I thought to myself that Barbados does not stand a chance of successfully competing in the tourism industry if something is not done and fast. Even the street bum was mannerly and I also noticed that they did not go up and touch people like here on Broad Street, where it is common to see some actually touching tourists and begging for money. It is a disgrace to see this display of bad manners on our part.

Another thing that I noticed was that the good manners seemed genuine and not rehearsed like what occurs here. It is common to enter a department store here and be greeted by a customer service individual who can only say good morning but if you enquire about the item they cannot provide any service.

However, in New Orleans, I observed customer service individuals going out of their way to assist and unlike us they did not appear to have one price for the tourists and another for the locals.

For instance, for some time now I was checking out the pricing policy for taxis at the Grantley Adams International Airport. The price suggests that a taxi from the airport to St. George Parish Church is around $46 certainly not $50. So I decided to try this out, and low and behold the man said that that price was for one person but if travelling with others it goes up to as much as $63, even though my party (three individuals) was going to the same destination. Is this what we are calling good customer service and Barbadian hospitality?

Another thing, the sign inside the airport facility says that “red caps” (baggage carriers) are to be paid about BDS $2 per bag and yet we overheard one demanding up US $5 for each bag. This is ridiculous and such behaviour needs to be addressed.

I know that I will get some slack for this but that “red cap” hindrance needs to be removed, it is certainly not helping our already failing tourism industry. We are going to be left behind by leaps and bounds if we continue to be complacent.

Another thing I observed when we arrived at the airport in New Orleans, was the easy, courteous manner with which we were given help. I had thought for sure that we would be on our own as soon as we left the confines of the airport facility. This was not so. There was a counter situated just outside the exit where a lady greeted us and proceeded to talk to us thus easily finding out our destination.

That was not all. When she saw that I was struggling with my luggage, she provided a simple solution on how to “piggy back” my luggage and this was not given in a sarcastic manner — imagine my shock.

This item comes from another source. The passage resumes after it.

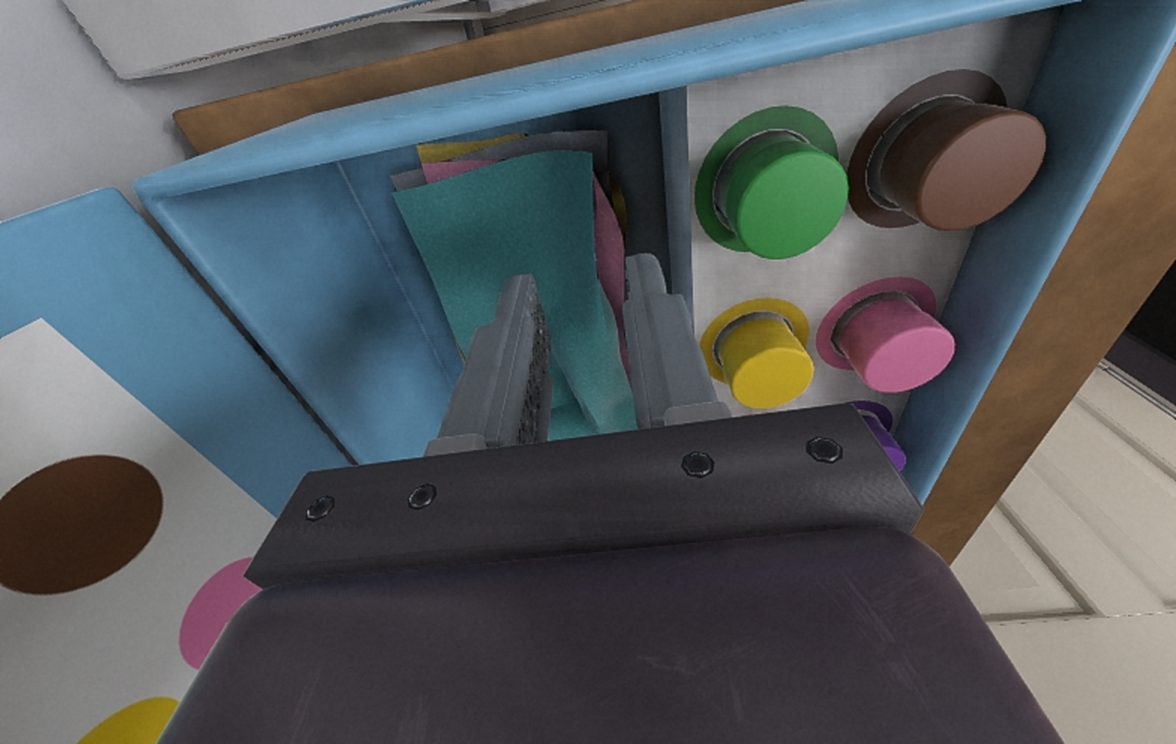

Information was then provided about a shuttle service and the quotes were for the length of the journey and not the number of people on the journey and these quotes were posted on a notice board in the airport and on the shuttle. Let me explain, if our party was staying at a hotel on Bourbon Street and the quote says, ‘Airport to Bourbon Street $50’ it did not change to $60 when we approached the vehicle. Further, if another party was travelling to the same street they would pay the same thing.

It is amazing how unethical behaviour has crept into our business dealings and has now become the status quo. This is not good for the industry that we are placing so must weight on to get us out of the recession. Actually, it is this type of behaviour that will ensure we remain in it.

Street crossings in New Orleans were a bit confusing since when one side was showing walk the other side did not, but do not despair most motorists waited and at times would even call pedestrians across when they noticed their hesitation. The drivers on the street trams were just as helpful and should you go in the wrong direction that is not problem you can purchase a ticket for the entire day and just be driven around.

I just experienced shock after shock. Their helpful manner reminded me of how bus inspectors would help elderly people to the correct bus in the bus stand when I was going to school. It also reminded me of how one could place a stranger in a bus in Barbados and be assured that when asked, the driver would ensure that the individual arrived at their destination safely.

As my grandmother would say “you could ask a question”. However it is not so nowadays, unless you want to lose your head with the snap that will ensue. It is little things like these tourists will notice and take back with them, not only the artificial manner with which we treat them but the ill-mannered way we treat each other.